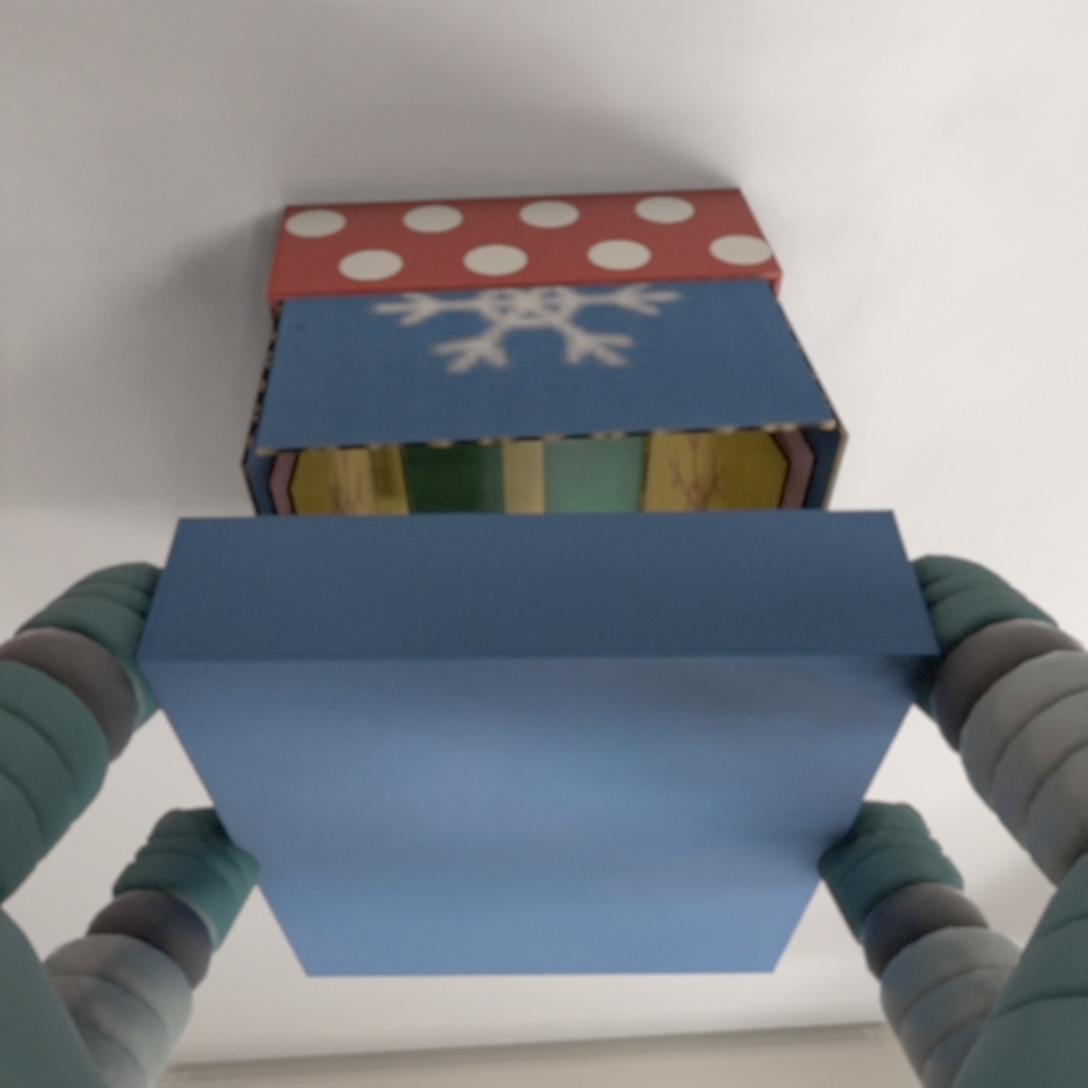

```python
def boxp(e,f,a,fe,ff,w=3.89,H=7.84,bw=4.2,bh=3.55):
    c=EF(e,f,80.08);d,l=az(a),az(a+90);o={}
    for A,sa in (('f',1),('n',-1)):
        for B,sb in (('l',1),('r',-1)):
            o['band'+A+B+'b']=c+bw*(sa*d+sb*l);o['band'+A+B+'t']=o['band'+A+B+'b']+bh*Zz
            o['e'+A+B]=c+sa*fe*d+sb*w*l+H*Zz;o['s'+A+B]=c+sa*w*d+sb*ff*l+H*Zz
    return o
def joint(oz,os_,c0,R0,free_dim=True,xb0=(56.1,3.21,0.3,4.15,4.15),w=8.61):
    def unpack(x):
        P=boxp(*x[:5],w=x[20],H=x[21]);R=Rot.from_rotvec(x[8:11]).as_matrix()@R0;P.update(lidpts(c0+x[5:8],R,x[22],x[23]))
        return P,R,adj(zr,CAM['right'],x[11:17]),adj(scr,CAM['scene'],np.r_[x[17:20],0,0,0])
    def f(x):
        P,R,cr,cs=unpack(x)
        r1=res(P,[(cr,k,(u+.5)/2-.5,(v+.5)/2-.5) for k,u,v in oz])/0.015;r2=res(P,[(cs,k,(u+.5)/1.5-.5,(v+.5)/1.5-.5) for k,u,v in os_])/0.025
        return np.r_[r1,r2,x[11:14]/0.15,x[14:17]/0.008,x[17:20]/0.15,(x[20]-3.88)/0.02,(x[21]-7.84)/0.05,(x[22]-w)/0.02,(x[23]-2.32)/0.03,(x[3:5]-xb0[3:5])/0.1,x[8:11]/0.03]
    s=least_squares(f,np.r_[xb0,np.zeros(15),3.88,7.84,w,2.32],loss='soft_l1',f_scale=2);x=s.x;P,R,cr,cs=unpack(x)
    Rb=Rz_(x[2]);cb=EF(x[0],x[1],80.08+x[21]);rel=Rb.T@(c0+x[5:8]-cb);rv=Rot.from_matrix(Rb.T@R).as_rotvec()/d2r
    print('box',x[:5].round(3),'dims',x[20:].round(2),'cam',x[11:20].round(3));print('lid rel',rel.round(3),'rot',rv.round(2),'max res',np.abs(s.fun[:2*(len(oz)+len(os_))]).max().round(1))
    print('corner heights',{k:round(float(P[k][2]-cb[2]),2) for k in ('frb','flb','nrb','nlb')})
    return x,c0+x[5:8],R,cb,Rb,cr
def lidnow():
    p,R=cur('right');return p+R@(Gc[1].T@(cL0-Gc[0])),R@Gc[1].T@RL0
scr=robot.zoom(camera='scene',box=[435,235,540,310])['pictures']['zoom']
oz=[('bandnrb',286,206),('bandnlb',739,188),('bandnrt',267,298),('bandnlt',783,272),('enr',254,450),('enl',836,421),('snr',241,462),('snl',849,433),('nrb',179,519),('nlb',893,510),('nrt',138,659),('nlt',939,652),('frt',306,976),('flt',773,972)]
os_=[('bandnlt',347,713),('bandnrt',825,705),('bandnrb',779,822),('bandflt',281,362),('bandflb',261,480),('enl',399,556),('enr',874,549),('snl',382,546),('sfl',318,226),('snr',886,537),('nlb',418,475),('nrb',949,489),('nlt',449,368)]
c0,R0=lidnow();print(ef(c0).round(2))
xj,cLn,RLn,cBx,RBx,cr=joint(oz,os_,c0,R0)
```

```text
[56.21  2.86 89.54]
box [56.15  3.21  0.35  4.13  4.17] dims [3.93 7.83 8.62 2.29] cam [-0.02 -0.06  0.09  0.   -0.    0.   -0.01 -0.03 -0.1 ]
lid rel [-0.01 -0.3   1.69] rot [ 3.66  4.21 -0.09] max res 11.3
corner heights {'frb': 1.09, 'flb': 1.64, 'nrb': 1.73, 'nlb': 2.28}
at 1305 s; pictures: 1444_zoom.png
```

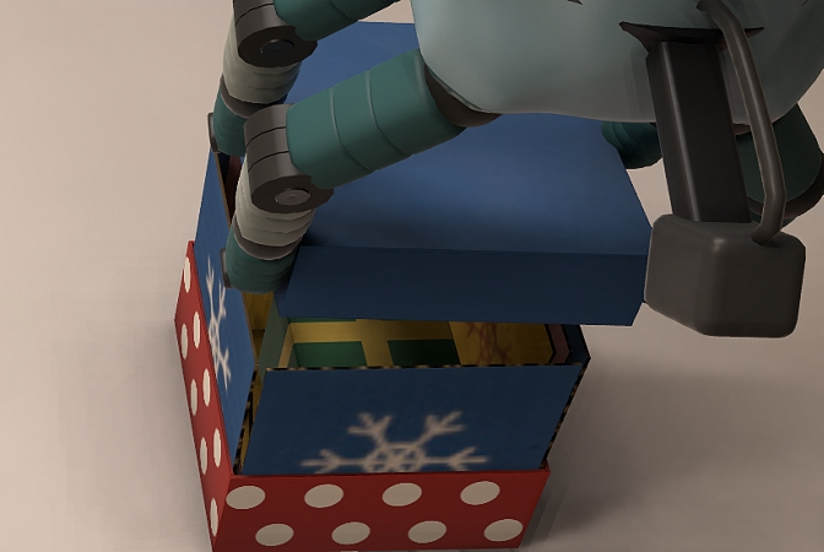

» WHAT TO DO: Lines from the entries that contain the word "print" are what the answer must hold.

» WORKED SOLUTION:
    print('box',x[:5].round(3),'dims',x[20:].round(2),'cam',x[11:20].round(3));print('lid rel',rel.round(3),'rot',rv.round(2),'max res',np.abs(s.fun[:2*(len(oz)+len(os_))]).max().round(1))
    print('corner heights',{k:round(float(P[k][2]-cb[2]),2) for k in ('frb','flb','nrb','nlb')})
c0,R0=lidnow();print(ef(c0).round(2))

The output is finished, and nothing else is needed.